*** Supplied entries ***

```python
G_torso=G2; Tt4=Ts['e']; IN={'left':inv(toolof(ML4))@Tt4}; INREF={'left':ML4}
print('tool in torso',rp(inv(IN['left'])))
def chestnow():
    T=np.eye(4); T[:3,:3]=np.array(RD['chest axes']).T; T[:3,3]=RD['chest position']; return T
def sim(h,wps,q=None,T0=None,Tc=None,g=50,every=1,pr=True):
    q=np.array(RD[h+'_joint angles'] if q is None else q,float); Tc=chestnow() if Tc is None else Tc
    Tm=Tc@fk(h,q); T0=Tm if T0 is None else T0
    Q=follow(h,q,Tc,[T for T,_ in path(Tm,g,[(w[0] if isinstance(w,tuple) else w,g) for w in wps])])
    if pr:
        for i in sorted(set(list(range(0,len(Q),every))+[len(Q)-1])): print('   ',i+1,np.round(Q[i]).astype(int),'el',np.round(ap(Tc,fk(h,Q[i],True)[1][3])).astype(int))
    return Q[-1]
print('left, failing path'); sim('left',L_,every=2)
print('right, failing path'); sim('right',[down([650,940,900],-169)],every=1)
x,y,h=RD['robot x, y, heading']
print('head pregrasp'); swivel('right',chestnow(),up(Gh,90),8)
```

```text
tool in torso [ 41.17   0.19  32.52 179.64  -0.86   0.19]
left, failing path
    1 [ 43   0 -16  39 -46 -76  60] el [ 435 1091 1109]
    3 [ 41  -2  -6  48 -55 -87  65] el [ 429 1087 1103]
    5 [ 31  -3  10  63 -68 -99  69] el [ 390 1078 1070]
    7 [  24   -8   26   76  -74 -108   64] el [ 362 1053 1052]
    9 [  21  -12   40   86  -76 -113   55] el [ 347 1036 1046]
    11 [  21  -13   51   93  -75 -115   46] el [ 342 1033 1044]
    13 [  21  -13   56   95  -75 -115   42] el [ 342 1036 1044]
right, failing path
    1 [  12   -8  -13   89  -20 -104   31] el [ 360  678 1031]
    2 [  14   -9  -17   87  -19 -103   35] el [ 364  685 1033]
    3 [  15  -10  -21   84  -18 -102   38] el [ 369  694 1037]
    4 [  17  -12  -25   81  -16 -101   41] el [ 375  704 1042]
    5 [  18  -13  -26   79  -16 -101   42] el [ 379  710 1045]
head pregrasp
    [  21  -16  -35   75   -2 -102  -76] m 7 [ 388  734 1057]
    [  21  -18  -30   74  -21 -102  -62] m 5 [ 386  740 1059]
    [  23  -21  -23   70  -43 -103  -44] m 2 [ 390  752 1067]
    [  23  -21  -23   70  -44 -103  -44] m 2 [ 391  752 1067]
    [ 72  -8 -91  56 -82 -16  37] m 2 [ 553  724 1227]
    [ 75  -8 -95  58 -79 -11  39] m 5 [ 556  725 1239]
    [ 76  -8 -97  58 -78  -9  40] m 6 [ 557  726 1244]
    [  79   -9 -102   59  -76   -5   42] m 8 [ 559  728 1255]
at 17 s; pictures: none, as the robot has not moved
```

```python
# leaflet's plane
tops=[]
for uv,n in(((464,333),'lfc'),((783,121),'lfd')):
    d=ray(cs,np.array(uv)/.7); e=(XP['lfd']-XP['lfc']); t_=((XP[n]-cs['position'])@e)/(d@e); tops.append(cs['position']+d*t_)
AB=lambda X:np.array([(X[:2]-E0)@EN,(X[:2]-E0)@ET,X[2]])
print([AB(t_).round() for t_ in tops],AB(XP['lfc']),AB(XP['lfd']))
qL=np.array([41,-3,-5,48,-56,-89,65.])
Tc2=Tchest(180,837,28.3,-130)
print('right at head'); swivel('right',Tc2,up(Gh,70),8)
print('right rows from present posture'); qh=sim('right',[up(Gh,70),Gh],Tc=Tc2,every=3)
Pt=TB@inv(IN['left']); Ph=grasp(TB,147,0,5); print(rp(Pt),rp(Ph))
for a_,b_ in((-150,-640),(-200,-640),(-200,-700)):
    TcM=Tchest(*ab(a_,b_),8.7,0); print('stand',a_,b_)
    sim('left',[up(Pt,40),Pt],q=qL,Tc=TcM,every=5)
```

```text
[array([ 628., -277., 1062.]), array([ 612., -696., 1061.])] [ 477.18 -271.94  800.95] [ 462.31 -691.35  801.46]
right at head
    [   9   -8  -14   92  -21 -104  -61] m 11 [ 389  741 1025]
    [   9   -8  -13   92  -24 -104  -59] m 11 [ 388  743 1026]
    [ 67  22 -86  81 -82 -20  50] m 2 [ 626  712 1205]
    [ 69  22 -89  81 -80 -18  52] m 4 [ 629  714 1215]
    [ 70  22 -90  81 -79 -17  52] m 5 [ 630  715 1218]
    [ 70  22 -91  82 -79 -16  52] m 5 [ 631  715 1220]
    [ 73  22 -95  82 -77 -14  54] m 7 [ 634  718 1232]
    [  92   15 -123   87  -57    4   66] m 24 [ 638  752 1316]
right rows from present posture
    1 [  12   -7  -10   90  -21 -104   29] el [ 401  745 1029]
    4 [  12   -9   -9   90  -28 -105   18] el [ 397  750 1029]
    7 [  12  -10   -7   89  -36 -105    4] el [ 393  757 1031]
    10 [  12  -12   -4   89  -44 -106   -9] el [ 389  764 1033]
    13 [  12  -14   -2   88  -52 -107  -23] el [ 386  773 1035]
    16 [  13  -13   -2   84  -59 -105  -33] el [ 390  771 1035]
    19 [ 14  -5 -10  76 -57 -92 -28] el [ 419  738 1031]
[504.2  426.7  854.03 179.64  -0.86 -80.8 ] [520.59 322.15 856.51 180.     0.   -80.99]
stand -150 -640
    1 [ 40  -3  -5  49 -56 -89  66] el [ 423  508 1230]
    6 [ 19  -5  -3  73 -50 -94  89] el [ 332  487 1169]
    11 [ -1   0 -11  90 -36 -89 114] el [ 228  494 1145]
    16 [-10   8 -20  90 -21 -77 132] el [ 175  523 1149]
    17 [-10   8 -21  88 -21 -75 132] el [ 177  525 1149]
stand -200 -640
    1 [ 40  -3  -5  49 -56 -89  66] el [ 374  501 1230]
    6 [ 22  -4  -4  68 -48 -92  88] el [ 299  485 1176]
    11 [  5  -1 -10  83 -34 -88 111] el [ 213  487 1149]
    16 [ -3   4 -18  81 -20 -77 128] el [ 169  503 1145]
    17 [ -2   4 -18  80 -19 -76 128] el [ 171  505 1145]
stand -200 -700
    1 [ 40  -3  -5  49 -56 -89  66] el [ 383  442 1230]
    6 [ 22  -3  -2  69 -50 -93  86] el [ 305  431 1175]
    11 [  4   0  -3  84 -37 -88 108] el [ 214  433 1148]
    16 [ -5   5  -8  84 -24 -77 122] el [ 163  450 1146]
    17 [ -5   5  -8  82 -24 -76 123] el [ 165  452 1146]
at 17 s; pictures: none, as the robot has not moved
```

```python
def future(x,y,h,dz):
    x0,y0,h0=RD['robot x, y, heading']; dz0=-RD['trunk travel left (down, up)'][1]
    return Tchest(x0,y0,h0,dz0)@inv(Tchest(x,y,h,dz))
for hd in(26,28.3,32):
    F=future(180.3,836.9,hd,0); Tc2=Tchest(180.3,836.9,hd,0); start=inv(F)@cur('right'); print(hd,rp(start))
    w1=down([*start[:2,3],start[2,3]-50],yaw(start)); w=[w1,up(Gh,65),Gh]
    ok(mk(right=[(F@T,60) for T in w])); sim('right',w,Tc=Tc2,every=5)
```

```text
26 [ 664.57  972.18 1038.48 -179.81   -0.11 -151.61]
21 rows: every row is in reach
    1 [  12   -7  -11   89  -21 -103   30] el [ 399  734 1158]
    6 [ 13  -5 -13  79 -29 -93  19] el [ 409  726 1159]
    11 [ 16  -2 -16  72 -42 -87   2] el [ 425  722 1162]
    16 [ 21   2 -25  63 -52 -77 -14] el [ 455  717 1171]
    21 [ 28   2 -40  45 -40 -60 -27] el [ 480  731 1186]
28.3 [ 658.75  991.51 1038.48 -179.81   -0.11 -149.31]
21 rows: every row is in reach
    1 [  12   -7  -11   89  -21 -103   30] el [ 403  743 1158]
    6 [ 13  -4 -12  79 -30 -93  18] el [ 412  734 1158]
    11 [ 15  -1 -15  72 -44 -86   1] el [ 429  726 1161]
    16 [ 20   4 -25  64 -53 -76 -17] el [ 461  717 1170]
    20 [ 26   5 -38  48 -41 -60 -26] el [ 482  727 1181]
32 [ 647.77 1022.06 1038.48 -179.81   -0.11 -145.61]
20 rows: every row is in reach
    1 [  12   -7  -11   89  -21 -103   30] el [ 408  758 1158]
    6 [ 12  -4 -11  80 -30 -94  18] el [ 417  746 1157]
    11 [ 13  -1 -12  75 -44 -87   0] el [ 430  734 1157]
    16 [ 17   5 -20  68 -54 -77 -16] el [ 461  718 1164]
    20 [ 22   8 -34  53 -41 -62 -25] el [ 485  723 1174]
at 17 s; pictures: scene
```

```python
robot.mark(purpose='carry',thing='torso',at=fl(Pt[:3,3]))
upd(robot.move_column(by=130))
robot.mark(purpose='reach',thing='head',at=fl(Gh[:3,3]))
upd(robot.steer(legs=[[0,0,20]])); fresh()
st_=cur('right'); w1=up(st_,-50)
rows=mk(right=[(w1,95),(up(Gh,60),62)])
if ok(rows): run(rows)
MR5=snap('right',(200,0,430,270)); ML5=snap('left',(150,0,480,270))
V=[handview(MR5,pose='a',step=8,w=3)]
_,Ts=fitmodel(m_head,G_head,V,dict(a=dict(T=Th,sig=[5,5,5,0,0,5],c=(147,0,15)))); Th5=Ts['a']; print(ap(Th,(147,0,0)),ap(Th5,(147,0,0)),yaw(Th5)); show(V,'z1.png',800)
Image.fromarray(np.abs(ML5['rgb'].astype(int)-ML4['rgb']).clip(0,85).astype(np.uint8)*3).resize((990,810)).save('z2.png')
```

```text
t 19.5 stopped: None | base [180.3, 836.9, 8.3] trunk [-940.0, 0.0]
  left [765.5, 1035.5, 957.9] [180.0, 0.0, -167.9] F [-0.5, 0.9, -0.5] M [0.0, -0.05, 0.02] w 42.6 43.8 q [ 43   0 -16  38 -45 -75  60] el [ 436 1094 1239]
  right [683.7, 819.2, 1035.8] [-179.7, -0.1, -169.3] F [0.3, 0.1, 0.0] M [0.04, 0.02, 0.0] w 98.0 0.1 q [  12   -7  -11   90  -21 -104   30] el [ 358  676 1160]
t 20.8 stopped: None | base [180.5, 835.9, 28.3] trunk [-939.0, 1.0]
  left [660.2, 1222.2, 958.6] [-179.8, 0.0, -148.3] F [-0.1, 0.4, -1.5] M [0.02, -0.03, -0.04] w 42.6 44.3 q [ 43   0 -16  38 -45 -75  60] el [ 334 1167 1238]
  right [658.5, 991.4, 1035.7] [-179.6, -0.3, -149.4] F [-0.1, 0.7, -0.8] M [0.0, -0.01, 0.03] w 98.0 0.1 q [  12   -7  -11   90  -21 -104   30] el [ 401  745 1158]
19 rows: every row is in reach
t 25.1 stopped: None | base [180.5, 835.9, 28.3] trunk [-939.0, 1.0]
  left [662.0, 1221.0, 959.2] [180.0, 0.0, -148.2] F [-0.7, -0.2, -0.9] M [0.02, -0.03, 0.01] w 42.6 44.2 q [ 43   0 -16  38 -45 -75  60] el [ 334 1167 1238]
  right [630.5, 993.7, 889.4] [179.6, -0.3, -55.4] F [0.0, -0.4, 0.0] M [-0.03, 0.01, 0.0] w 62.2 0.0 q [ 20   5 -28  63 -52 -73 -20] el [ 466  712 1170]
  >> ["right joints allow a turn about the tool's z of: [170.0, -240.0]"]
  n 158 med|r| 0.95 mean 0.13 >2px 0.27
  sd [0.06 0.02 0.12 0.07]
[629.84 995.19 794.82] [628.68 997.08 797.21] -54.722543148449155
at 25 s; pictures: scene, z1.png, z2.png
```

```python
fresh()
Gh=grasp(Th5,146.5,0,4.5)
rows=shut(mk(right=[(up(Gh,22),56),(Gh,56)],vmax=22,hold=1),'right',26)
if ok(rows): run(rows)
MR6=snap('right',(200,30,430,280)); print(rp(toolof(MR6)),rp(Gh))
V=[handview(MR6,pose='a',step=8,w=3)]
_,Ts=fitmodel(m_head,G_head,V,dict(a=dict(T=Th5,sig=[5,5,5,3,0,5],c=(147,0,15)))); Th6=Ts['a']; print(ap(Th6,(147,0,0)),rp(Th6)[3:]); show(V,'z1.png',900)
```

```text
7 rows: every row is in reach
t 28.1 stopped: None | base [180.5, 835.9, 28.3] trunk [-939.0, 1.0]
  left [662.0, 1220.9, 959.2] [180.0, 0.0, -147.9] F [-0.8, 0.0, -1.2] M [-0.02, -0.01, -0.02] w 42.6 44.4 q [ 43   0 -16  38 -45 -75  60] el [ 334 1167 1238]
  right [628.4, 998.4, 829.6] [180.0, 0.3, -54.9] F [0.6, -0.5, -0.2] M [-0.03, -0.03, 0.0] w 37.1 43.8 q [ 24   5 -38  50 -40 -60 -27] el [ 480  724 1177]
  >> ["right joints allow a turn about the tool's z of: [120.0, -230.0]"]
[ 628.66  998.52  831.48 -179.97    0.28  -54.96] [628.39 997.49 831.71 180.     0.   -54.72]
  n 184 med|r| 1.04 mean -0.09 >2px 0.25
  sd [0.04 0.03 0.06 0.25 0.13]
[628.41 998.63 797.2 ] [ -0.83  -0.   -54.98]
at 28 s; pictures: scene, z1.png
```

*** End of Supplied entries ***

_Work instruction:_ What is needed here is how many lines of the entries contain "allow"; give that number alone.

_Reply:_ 2